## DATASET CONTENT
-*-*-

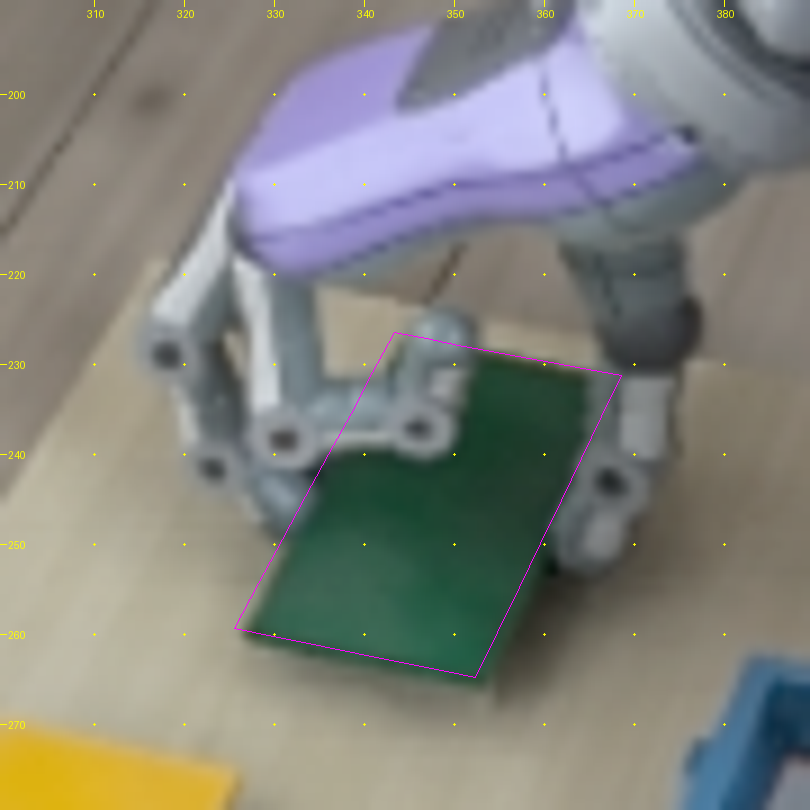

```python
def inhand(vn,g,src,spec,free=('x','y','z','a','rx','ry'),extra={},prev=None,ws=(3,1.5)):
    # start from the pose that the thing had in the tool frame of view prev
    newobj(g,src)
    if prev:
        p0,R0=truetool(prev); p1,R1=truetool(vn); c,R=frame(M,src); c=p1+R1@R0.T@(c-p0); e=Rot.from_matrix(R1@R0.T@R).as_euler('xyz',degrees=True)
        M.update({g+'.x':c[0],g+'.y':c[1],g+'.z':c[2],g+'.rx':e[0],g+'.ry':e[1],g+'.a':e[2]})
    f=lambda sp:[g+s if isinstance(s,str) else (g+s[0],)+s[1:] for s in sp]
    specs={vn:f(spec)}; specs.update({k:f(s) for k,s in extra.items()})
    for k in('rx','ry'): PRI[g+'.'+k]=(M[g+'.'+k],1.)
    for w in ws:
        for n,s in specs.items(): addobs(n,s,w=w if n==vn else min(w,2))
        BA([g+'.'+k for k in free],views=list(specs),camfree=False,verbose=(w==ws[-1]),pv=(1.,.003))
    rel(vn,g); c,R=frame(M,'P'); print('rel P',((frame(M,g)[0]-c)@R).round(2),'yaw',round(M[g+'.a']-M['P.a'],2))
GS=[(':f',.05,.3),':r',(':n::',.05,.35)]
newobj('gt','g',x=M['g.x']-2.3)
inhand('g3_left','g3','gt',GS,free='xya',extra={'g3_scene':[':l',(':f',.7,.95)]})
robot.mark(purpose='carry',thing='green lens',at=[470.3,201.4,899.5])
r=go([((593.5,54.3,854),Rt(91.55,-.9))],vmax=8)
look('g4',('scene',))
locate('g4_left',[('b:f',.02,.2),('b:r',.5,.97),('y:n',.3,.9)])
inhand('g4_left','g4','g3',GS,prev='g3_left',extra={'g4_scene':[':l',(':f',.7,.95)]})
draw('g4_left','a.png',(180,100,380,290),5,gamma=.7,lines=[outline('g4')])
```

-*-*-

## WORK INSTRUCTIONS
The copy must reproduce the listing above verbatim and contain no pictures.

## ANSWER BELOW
```python
def inhand(vn,g,src,spec,free=('x','y','z','a','rx','ry'),extra={},prev=None,ws=(3,1.5)):
    # start from the pose that the thing had in the tool frame of view prev
    newobj(g,src)
    if prev:
        p0,R0=truetool(prev); p1,R1=truetool(vn); c,R=frame(M,src); c=p1+R1@R0.T@(c-p0); e=Rot.from_matrix(R1@R0.T@R).as_euler('xyz',degrees=True)
        M.update({g+'.x':c[0],g+'.y':c[1],g+'.z':c[2],g+'.rx':e[0],g+'.ry':e[1],g+'.a':e[2]})
    f=lambda sp:[g+s if isinstance(s,str) else (g+s[0],)+s[1:] for s in sp]
    specs={vn:f(spec)}; specs.update({k:f(s) for k,s in extra.items()})
    for k in('rx','ry'): PRI[g+'.'+k]=(M[g+'.'+k],1.)
    for w in ws:
        for n,s in specs.items(): addobs(n,s,w=w if n==vn else min(w,2))
        BA([g+'.'+k for k in free],views=list(specs),camfree=False,verbose=(w==ws[-1]),pv=(1.,.003))
    rel(vn,g); c,R=frame(M,'P'); print('rel P',((frame(M,g)[0]-c)@R).round(2),'yaw',round(M[g+'.a']-M['P.a'],2))
GS=[(':f',.05,.3),':r',(':n::',.05,.35)]
newobj('gt','g',x=M['g.x']-2.3)
inhand('g3_left','g3','gt',GS,free='xya',extra={'g3_scene':[':l',(':f',.7,.95)]})
robot.mark(purpose='carry',thing='green lens',at=[470.3,201.4,899.5])
r=go([((593.5,54.3,854),Rt(91.55,-.9))],vmax=8)
look('g4',('scene',))
locate('g4_left',[('b:f',.02,.2),('b:r',.5,.97),('y:n',.3,.9)])
inhand('g4_left','g4','g3',GS,prev='g3_left',extra={'g4_scene':[':l',(':f',.7,.95)]})
draw('g4_left','a.png',(180,100,380,290),5,gamma=.7,lines=[outline('g4')])
```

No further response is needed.